0Enjoy reading.     
0

***     

"Di mana Ai dan si kembar?" tanya Marco dengan sikap waspada.     

"Di tempat yang aman," jawabnya dengan menatap Marco tajam.     

"Kembalikan mereka, Uncle. Dia istri dan anak-anak Daniel." Marco membujuk, berusaha mengingatkan.     

Pete berdiri dan Marco mundur beberapa langkah secara otomatis. "Aku tidak mau. Dia milikku. Seperti Stevanie dan Pauline, mereka semua milikku. Kalian yang ingin merebutnya, akan aku bunuh satu persatu dan seperti dua puluh dua tahun yang lalu. Aku akan memulainya lagi denganmu!" Pete menyeringai dan menjilat cutternya.     
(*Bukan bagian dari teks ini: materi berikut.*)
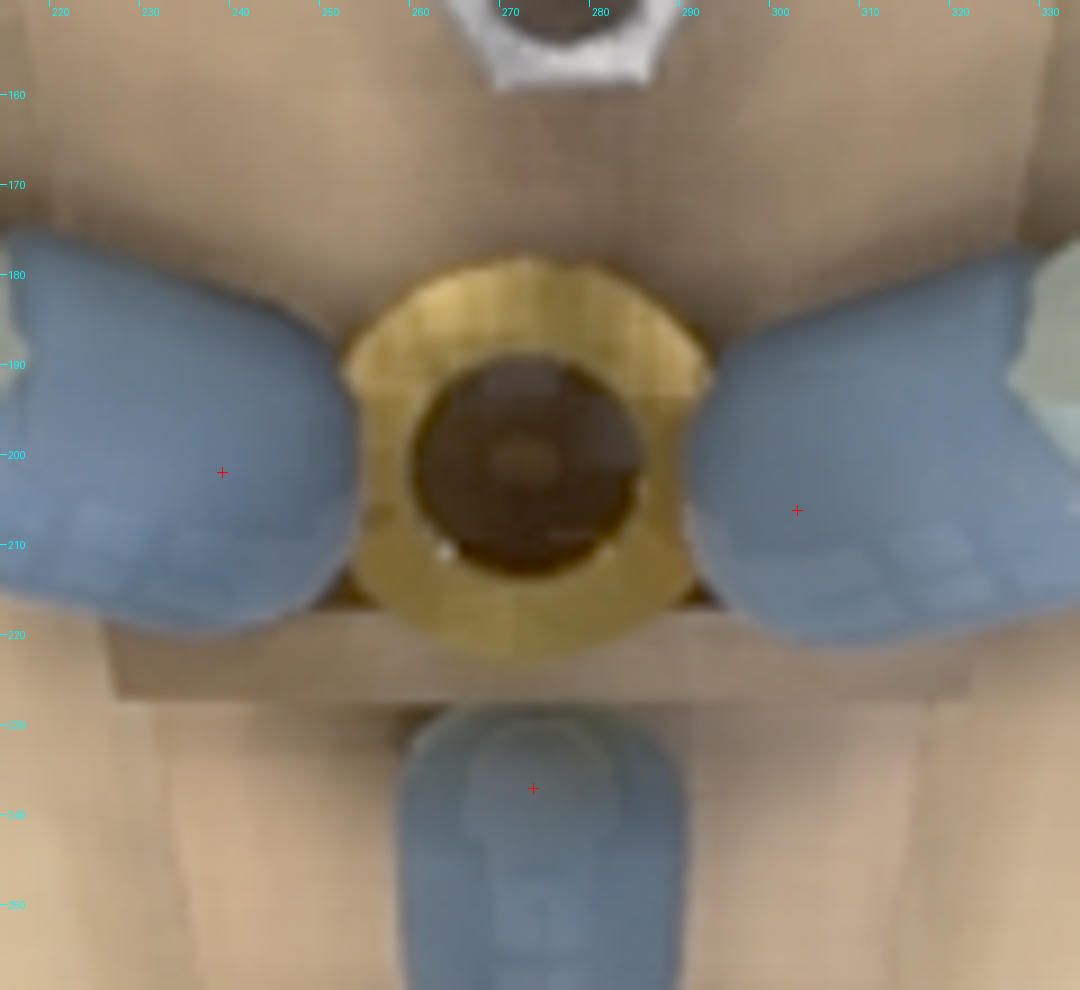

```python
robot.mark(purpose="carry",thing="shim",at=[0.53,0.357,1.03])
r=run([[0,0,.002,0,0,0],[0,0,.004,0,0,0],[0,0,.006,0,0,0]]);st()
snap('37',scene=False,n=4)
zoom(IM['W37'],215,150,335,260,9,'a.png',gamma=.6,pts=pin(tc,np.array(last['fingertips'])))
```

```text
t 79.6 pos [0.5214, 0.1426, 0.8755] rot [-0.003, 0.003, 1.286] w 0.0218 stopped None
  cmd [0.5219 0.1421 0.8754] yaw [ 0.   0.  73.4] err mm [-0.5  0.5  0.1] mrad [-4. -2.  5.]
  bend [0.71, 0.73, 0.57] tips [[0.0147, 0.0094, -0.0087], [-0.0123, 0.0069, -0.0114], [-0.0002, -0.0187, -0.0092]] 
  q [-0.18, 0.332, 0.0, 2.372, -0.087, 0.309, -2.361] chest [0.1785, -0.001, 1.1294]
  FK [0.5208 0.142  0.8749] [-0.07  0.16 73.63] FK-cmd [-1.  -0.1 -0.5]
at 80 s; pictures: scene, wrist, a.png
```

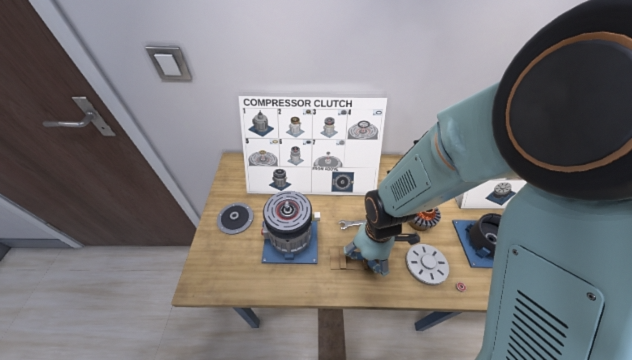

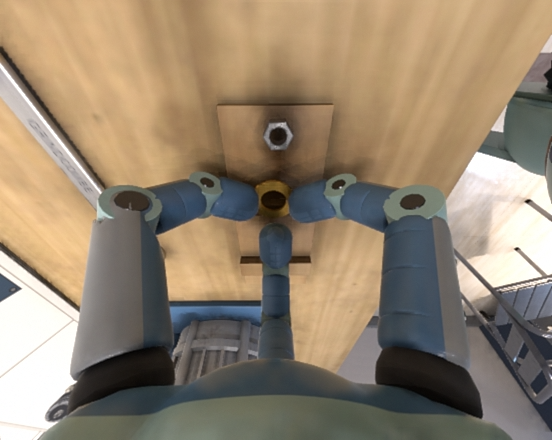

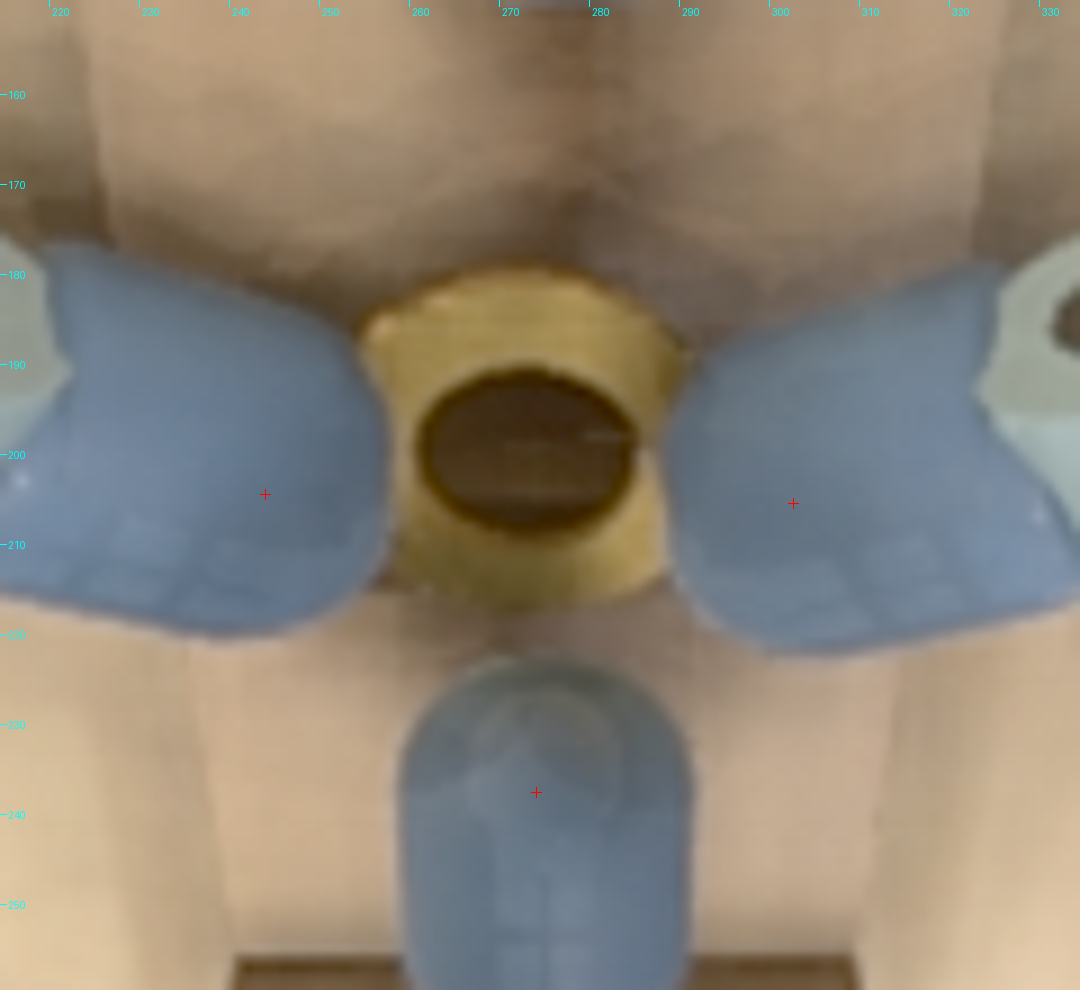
"Jadi paman yang menyiksaku dulu?" tanya Jojo tak pecaya. Dia sudah curiga, tapi saat itu dia berada di ruangan yang temaram dan tak bisa melihat jelas penculiknya. Namun Marco masih mengingat suara dan warna matanya yang mirip dengan paman Pete.     

"Apa kau ingin aku mengulangi setiap detailnya? Mau dengan cara pelan atau cepat? Mau cutter kecil atau pisau besar yang langsung bisa menusuk dan merobek jantungmu dalam sekali hujaman?" bisik Pete di telinga Marco.     

Deg.     

'Sejak kapan Pamannya bergerak dan berada di belakangnya? Cepat sekali,' batin Marco. Sebelum Marco menanggapi ucapannya. Sebuah sayatan sudah menggores lengannya dalam dan langsung mengeluarkan darah segar.     

Pete mundur dan melihat hasil karyanya. "Indah. sangat indah." Pete tertawa bahagia melihat darah yang merembes di lengan baju Marco.     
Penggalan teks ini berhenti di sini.